Le directeur des investissements d’Amundi corrige ses propos sur Ponzi et le private equity

Alexandre Garabedian
La comparaison de Vincent Mortier, le responsable de la stratégie d'investissement d'Amundi a fait grincer des dents en interne.
(Crédit photo : RK)

Vincent Mortier, le responsable de la stratégie d'investissement d'Amundi, a amendé jeudi les propos qu'il avait tenus la veille sur les phénomènes de bulle dans le private equity. Il avait alors comparé certains excès à ceux d'une «pyramide de Ponzi» lors d'une conférence de presse. Une image qui a fait grincer des dents dans le microcosme français du capital investissement, et notamment en interne, puisque Amundi développe aussi des expertises en private equity.

«L’image que j’ai utilisée de la pyramide de Ponzi pour décrire certains segments ciblés de ce marché était inappropriée car elle sous-entendrait un caractère frauduleux de certains acteurs, ce qui n’est évidemment pas le cas», précise Vincent Mortier dans un message électronique envoyé par Amundi à L'Agefi.

«Lors d’une conférence de presse sur les vues de marché de la gestion d’Amundi, j’ai répondu à une question sur l’état des valorisations du secteur mondial du private equity. J’ai exprimé le fait que comme tout marché, le private equity pouvait être soumis à des effets localisés de bulles, qui peuvent être accentuées par les spécificités de ce secteur», rappelle le responsable dans ce message.

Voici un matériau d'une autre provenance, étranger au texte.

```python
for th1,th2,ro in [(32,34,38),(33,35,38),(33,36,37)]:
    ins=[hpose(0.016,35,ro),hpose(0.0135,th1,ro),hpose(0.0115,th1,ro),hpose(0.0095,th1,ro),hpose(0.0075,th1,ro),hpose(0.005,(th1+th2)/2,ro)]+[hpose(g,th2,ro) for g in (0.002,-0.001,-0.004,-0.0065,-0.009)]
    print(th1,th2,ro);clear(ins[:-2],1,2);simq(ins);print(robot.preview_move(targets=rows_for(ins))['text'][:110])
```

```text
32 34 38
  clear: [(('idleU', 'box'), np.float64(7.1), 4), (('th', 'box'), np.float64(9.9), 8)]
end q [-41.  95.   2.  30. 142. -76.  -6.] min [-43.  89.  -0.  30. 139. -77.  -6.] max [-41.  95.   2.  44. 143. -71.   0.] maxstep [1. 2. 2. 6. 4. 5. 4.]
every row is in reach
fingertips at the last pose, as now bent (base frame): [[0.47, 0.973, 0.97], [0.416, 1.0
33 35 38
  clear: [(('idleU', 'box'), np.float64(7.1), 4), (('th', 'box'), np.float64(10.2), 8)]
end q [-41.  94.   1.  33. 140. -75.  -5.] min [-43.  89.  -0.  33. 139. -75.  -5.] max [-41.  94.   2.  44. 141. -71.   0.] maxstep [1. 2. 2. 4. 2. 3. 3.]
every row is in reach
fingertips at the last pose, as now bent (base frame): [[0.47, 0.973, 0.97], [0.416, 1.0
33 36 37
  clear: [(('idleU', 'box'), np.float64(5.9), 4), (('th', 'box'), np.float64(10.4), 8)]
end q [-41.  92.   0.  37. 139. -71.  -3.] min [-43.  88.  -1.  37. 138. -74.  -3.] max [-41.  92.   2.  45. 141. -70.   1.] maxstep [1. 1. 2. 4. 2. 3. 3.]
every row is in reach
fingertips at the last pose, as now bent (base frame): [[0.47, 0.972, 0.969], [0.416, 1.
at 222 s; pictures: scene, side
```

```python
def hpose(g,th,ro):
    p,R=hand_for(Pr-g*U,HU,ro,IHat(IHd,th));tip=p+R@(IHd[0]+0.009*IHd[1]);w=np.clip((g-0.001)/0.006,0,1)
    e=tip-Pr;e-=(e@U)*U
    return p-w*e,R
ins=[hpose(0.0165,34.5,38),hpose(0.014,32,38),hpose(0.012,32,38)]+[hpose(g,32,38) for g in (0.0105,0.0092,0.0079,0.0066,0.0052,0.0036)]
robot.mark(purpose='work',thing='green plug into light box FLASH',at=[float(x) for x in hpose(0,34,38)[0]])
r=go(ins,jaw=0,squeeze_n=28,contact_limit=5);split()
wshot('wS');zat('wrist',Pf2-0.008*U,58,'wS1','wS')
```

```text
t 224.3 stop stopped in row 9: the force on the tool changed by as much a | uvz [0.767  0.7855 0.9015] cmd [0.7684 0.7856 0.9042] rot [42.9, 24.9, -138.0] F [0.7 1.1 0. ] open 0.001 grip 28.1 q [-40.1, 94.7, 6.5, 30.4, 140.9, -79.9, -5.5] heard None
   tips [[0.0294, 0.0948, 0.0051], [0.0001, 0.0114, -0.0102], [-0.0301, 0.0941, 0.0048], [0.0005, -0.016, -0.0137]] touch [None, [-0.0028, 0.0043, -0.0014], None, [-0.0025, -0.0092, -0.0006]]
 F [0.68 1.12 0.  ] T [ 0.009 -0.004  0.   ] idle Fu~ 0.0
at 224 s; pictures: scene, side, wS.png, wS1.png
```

Vincent Mortier avait pointé du doigt mercredi un problème réel : l'expansion des valorisations au gré des reventes de participations d'un fonds à l'autre. Un phénomène qui pourrait arriver à son terme si les fonds de private equity devaient réévaluer à la baisse la valeur de leurs portefeuilles au 30 juin pour tenir compte de la correction en cours sur les marchés cotés.